Autor de "A Rapariga Que Saltava Através do Tempo" (2006), "Crianças Lobos" (2012) ou "O Rapaz e o Monstro" (2015), Mamoru Hosoda tem vindo a conquistar um lugar reputado no cinema de animação japonês, e o seu novo filme ajuda a perceber porquê.
História alicerçada na infância, "MIRAI" centra-se no quotidiano familiar de um menino de quatro anos, Kun, destabilizado pela notícia do nascimento de uma irmã. Habituado a ter toda a entrega dos pais, o protagonista encontra-se repentinamente numa situação nova, desconfortável, à qual não sabe como reagir.

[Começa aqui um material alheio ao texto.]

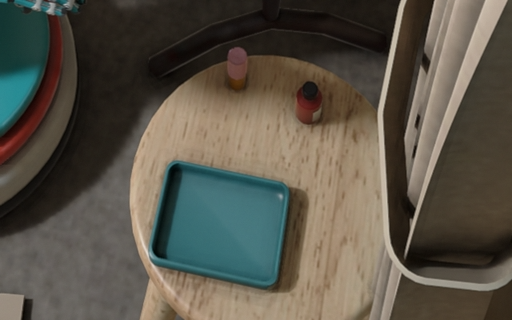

E aos poucos o que era um dia a dia geralmente pacato vai acumulando ansiedade à medida que Kun disputa a atenção paterna e materna com a personagem que dá título ao filme.

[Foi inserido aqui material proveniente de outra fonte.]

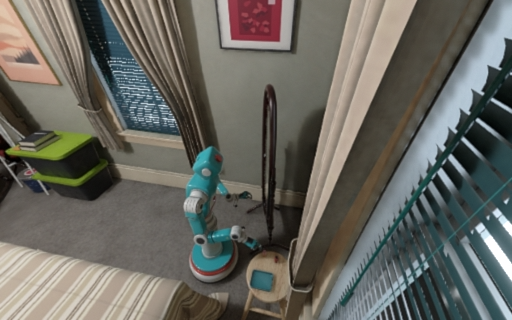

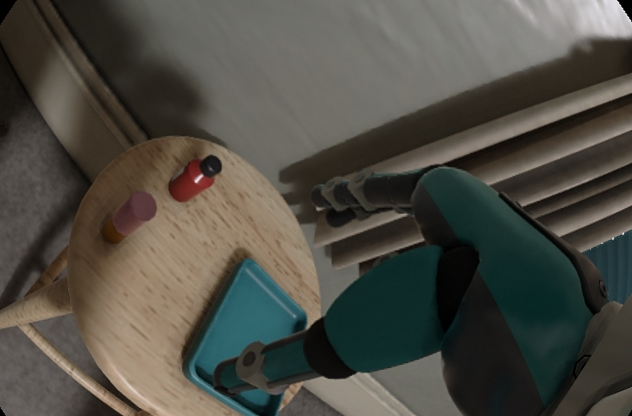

Retrato do crescimento capaz de juntar drama, comédia e até um mergulho abrupto no terror (numa recta final desconcertante), "MIRAI" está longe de ser a animação mais convencional para toda a família, desde logo ao não facilitar a aproximação do espectador a um protagonista ao qual não faltam episódios vincados pelo egoísmo ou pela histeria. Mas essa atitude por vezes agreste de Kun só vem reforçar a verosimilhança das cenas domésticas e familiares, atípica em muitos filmes animados ou mesmo de imagem real.
Quando o protagonista vai sendo progressivamente obrigado a lidar com a solidão, encontra refúgio no jardim da sua casa, porta de entrada para um mundo ilusório e/ou fantástico através de visitas de figuras que só ele consegue ver. Através delas, "MIRAI" vai alargando o espectro de um relato que acaba por ter contornos de grande saga familiar, com um diálogo entre gerações que ajuda Kun a encontrar o seu papel.
Se por um lado estes encontros recorrentes levam a que o filme tenha uma narrativa demasiado episódica, e até ocasionalmente redundante, Hosoda sai-se muito bem na abordagem ao conflito interior de uma criança que tem de aprender a partilhar, propondo uma viagem que passa pela sensação de abandono ou acessos de raiva, na qual tanto miúdos como graúdos poderão rever-se. É corajoso, o embate com o lado menos adocicado da infância, e os momentos atormentados permitem que "MIRAI" saia do lugar seguro da animação tradicional para um universo digital caótico, impressionante sem cair no gratuito - e sempre fiel ao desafio emocional de um filme com um dos finais mais comoventes dos últimos tempos.